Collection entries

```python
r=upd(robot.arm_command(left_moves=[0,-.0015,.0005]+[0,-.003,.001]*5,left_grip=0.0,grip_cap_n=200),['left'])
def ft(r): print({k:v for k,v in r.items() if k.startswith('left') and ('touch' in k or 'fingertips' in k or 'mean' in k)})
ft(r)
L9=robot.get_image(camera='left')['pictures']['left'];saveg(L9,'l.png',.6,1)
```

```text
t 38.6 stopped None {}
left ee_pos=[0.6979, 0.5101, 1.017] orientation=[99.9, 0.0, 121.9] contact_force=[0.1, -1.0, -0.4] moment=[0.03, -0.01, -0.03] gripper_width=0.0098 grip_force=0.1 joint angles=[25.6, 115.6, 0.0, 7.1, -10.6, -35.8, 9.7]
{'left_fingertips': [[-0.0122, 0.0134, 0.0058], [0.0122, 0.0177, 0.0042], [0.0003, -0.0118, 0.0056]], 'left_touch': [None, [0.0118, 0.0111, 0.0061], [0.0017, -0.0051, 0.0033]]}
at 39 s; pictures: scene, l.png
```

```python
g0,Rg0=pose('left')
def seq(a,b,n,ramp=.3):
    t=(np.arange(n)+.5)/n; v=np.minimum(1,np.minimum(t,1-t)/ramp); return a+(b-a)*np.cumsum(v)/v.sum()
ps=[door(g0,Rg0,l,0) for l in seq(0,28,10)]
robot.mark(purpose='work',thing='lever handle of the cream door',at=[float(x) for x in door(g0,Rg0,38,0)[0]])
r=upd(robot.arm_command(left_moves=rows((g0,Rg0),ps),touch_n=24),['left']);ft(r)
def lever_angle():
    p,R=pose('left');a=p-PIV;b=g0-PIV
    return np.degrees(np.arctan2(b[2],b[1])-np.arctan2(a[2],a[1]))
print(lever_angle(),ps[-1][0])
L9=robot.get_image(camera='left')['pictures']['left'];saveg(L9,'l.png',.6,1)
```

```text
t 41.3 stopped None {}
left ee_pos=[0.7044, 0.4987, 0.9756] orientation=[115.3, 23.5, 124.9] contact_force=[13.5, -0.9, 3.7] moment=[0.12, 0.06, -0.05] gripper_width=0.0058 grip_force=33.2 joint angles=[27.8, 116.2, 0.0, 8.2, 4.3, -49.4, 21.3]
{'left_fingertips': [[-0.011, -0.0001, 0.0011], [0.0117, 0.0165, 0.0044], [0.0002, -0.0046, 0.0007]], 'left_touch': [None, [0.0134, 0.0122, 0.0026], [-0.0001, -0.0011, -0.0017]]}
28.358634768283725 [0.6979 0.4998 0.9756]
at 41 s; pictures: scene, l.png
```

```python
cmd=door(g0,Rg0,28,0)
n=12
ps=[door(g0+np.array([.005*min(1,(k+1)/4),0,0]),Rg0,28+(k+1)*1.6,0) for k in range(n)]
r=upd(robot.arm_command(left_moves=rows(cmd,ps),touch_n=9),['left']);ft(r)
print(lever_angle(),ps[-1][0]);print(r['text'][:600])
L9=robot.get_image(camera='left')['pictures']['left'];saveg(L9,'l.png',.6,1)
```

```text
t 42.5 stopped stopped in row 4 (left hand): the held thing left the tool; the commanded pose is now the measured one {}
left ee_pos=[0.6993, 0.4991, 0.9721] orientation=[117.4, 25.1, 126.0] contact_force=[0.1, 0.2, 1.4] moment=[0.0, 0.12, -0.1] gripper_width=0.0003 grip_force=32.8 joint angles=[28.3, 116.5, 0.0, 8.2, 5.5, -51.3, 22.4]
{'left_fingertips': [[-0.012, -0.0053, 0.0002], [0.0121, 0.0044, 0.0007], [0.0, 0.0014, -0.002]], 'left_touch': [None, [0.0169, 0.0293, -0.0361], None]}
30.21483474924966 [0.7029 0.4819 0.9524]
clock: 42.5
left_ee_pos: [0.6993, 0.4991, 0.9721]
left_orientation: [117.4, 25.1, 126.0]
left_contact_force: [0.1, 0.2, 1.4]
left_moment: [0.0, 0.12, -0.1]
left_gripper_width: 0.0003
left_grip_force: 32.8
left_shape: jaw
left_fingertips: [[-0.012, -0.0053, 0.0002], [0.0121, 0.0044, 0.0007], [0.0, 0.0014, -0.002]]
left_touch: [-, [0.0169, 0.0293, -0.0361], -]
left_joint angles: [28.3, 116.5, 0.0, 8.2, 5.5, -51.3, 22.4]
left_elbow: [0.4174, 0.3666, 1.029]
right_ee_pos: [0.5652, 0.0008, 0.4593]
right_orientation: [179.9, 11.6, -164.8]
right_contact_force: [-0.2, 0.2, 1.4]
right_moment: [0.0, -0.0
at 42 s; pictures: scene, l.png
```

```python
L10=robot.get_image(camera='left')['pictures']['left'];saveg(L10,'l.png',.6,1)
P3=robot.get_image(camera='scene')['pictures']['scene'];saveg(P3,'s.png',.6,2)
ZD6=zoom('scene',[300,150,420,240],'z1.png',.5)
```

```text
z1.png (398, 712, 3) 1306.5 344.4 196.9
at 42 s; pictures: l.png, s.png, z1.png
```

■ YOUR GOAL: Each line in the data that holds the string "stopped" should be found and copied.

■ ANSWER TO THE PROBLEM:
t 38.6 stopped None {}
t 41.3 stopped None {}
t 42.5 stopped stopped in row 4 (left hand): the held thing left the tool; the commanded pose is now the measured one {}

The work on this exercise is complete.